Брет Эллис - Американский психопат
Эвелин аккуратно кладет свою ложку рядом с пудингом и смотрит мне в глаза.
— Мистер Бэйтмен, вы мне действительно нравитесь. Я обожаю ваше чувство юмора.
Она слегка пожимает мою руку и смеется, точнее, произносит: «Ха, ха, ха…». Но она серьезна, это не шутка: Эвелин действительно делает мне комплимент. Она в восторге от моего чувства юмора. Наши закуски уносят и тут же приносят «антре», так что Эвелин вынуждена убрать свою руку с моей, чтобы освободить место для тарелок. Она заказала кукурузные тортильи, фаршированные перепелкой, а к ним — устрицы в картофеле. Я взял кролика со орегонскими сморчками и картофелем-фри.
— …Он учился в Дирфилде, потом в Гарварде. Она училась в Хотчкиссе, потом в Рэдклифе…

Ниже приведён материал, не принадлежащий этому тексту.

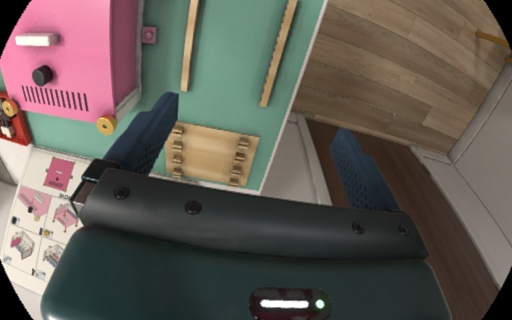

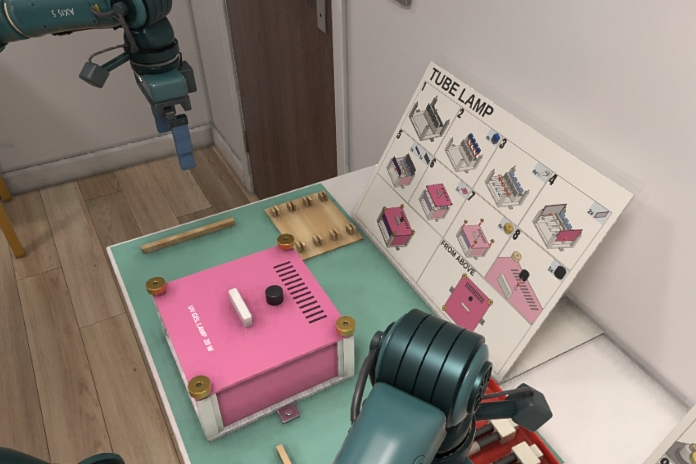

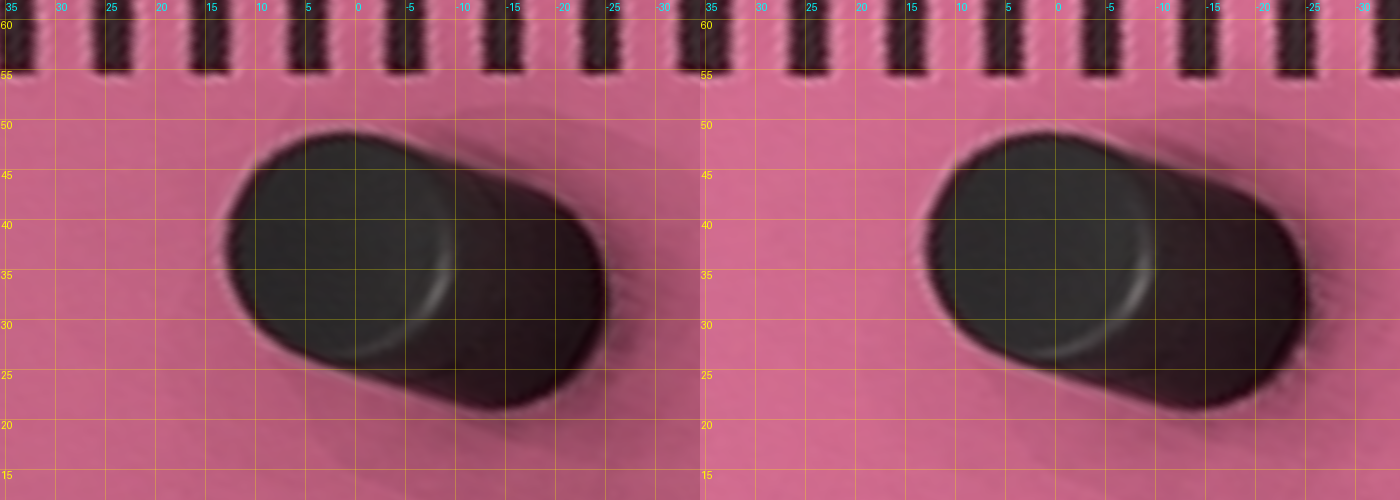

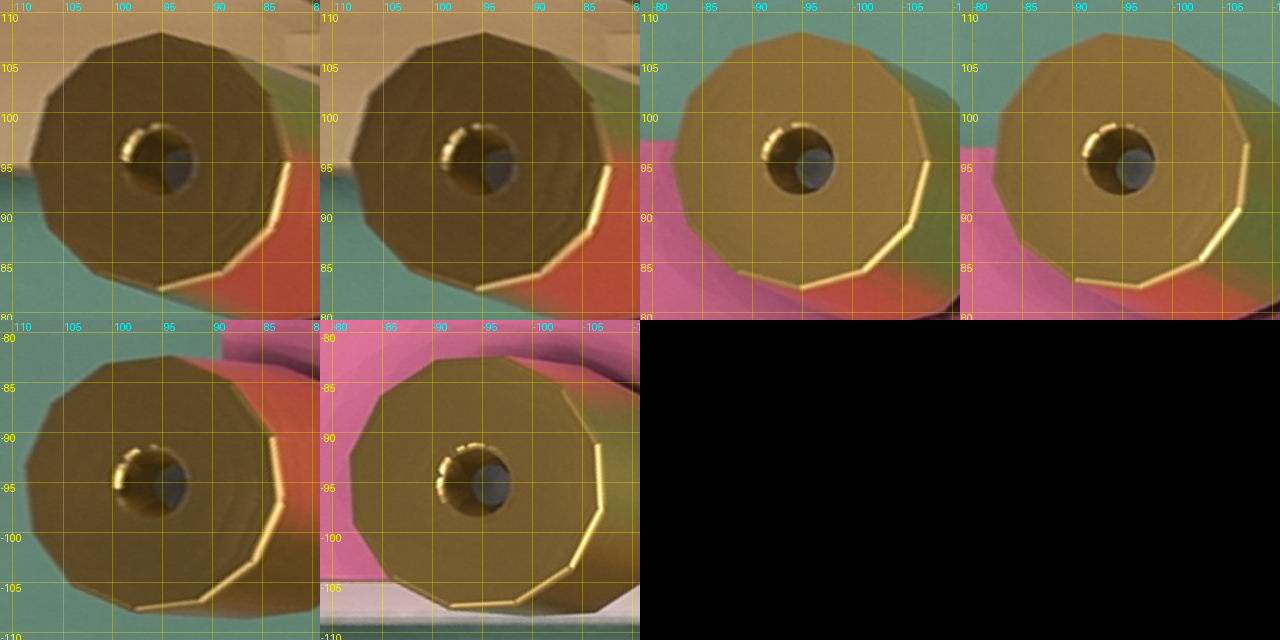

Эвелин говорит, но я не слушаю. Ее слова накладываются на ее же слова, ее рот движется, но я ничего не слышу и не могу слышать, не могу сосредоточиться, потому что мой кролик вырезан… в… форме… звезды! Вокруг него — ломтики картофеля, похожие на шнурки, а по ободку огромной тарелки из белого — фарфора — толстый слой томатного соуса salsa, и все это должно создавать впечатление заката, но мне это кажется похожим на крупную огнестрельную рану, и медленно, недоверчиво качая головой, я тыкаю пальцем в мясо, — там остается отпечаток сначала одного пальца, затем другого, потом я хочу вытереть руку салфеткой, но только не моей. Эвелин не прерывает свой монолог — она изысканно болтает и жует; — соблазнительно улыбаясь ей, под столом я хватаю ее за ногу и вытираю руку. Не прекращая болтовню, она шаловливо улыбается мне, потягивая шампанское. Я продолжаю изучать ее лицо, мне уже надоела его безупречная красота, и я думаю — как странно, что Эвелин столько мне помогала, что она всегда была рядом, когда я в ней сильнее всего нуждался. Я вновь смотрю на тарелку, — теперь я уже точно не голоден. Я беру вилку, пару минут пристально изучаю тарелку, хнычу про себя, потом вздыхаю вслух, и откладываю вилку. Вместо нее я беру стакан с шампанским.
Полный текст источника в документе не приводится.